Jessica is nine years old when the story begins, and she tells it to us from her now-13-year-old perspective, which is full of hilarious and precocious insights about life and love and art. Because—as a visiting author tells her after she shares something she wrote with him—she is a WRITER, BEYOND ALL POSSIBLE DOUBT! The novel takes place in England during the second world war, where gas masks and air raids and fairly shocking deprivation are all part of normal daily life. The story is sad and worrying and hopeful, and absolutely lovely for its sweetness. If you have not read the book—especially if you are a person who writes things, and maybe even more especially if you are a person who was ever a young girl—you should read it soon. You’ll thank me, I promise.

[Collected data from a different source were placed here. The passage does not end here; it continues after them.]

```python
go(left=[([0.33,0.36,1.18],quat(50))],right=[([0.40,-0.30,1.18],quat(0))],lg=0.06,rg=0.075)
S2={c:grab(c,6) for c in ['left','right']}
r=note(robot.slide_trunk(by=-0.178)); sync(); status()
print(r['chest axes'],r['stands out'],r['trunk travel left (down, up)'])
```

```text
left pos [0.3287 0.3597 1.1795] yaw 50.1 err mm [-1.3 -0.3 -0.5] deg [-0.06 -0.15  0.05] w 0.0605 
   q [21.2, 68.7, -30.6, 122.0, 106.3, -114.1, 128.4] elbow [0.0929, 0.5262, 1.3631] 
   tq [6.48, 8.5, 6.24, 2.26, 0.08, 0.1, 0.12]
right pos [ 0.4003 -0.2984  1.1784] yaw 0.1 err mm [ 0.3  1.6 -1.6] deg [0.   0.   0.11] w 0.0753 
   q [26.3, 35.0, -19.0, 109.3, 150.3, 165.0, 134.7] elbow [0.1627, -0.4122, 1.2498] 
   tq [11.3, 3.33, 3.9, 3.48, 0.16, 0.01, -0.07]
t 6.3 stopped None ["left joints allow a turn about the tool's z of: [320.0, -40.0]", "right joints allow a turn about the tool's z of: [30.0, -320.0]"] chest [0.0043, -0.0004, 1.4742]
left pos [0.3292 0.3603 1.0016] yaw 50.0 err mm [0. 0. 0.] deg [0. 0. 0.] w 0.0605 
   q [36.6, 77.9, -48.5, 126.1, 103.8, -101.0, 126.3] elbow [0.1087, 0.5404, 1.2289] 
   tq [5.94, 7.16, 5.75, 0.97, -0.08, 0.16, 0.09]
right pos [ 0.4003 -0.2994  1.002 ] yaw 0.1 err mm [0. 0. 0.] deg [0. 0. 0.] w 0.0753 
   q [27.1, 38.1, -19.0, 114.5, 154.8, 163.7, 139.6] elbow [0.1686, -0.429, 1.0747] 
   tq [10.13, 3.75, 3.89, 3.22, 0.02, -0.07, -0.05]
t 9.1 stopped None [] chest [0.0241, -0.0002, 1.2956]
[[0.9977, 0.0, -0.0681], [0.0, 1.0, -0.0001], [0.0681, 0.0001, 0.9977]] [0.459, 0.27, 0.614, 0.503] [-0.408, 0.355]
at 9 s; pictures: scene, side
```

Evidently A Long Way From Verona—which, incidentally, I had never heard of before, and found by browsing the shelves at my fine local library in Philadelphia—was meant as a children’s book when it was published in the 1970s, and has since been read and loved by many adults, some of whom are, ya know, critics. I am reminded of other young teenage narrators that I first read as an adult and fell in love with, like 13-year-old Jason Taylor from David Mitchell’s magnificent novel, Black Swan Green. That one’s said to be semi-autobiographical, which I think comes through, and has been called a YA book too, but I don’t know. Between me and you I have found that a lot of young adult novels make for thin, simplistic reading (for adults), and neither of these did. Rebecca of Sunnybrook Farm is another book I read for the first time as an adult, and absolutely loved. Hilarious, spirited, truth-telling young girls are my favorite kind of human.